The Filipino boy band SB19 has released two studio albums, three extended plays (EPs), one live album, nineteen singles (including one as a featured artist), and seven promotional singles. With over one billion streams on Spotify, SB19 has been named one of the most-streamed Filipino artists on the platform and one of the most successful acts for promoting P-pop music. Their success has led them to achieve international recognition for their work.
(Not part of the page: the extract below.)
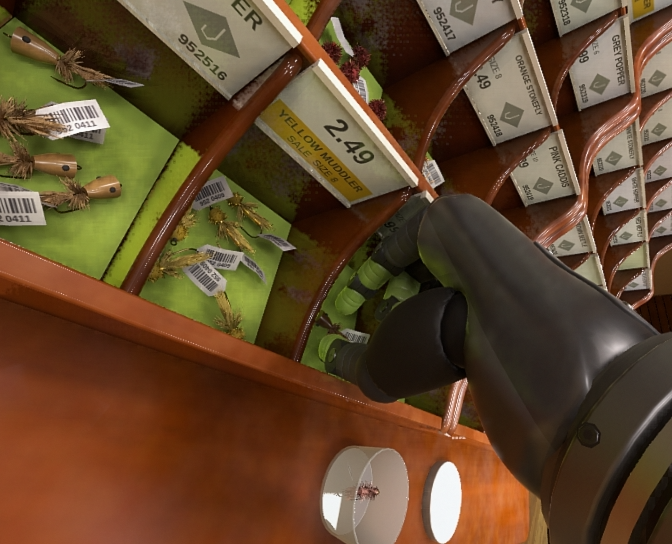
ShowBT Entertainment, a South Korean talent agency, formed SB19 in 2016 after its members were selected from a talent search that year to undergo training. The band's career began with the release of their debut single, "Tilaluha", in 2018, which had a weak reception. They pursued dance-pop sounds in later releases and achieved mainstream success after their second single, "Go Up", went viral on YouTube in 2019. The group signed a recording deal with Sony Music Philippines later that year and released another single, "Alab (Burning)". In 2020, COVID-19 community quarantines in the Philippines led to the release of "Ikako" as a homage to healthcare workers, which was available exclusively on YouTube as a promotional single. Later, the band released their debut nine-track studio album, Get in the Zone, in July 2020.
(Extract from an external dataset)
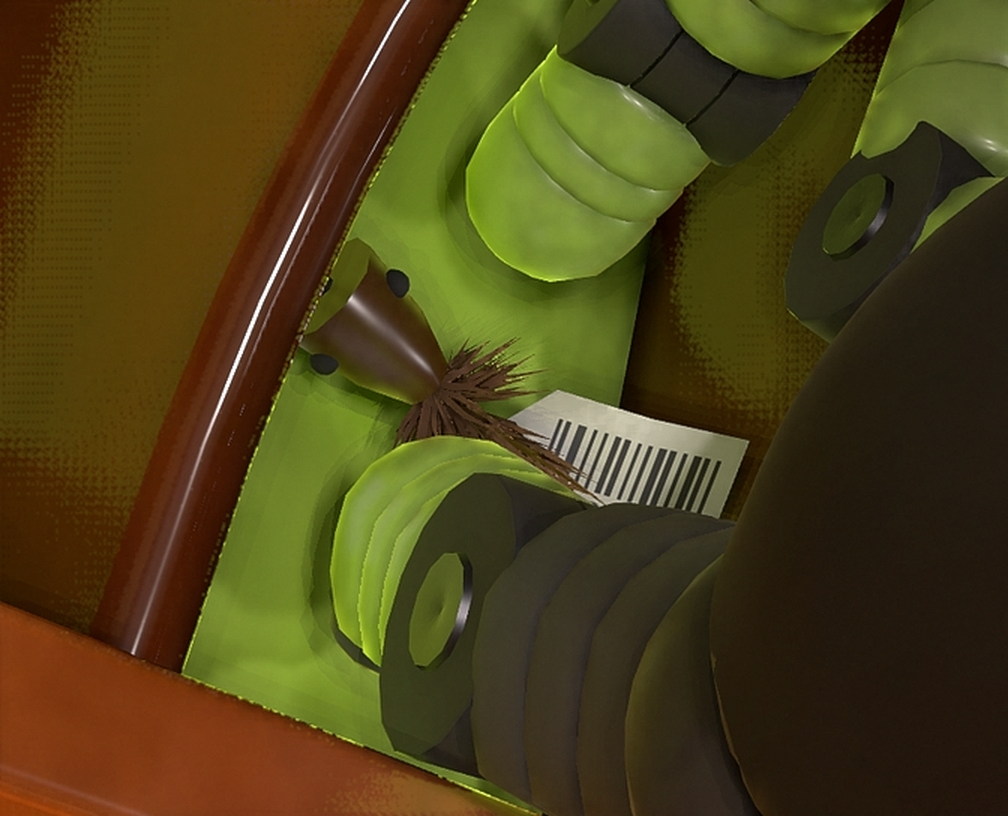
In 2021, SB19 released their first EP, Pagsibol, completely self-written by the band's leader, Pablo, which experimented with different musical styles, such as hip hop and EDM. The EP spawned singles "What?", "Mapa", and "Bazinga", the latter being among the most talked-about songs on Twitter, topping Billboard's Hot Trending Songs chart. Later, SB19 and Ben&Ben collaborated for a "Band Version" remix of "Mapa". Later in the year, the group released "No Stopping You" and its remix with Jayda for the Love at First Stream soundtrack and a Christmas single, "Ligaya", and was featured on Ohwon Lee's single "Love Yours". In 2022, SB19 released renditions of the Itchyworms' "Kabataang Pinoy" with Bini and "Win Your Heart" as theme songs for Pinoy Big Brother: Kumunity Season 10 – Teen Edition (2022) and Binibining Pilipinas 2022, respectively. That same year, they also released "WYAT (Where You At)" and "Nyebe" as standalone singles, followed by the release of their cover version of Eraserheads' "Christmas Party".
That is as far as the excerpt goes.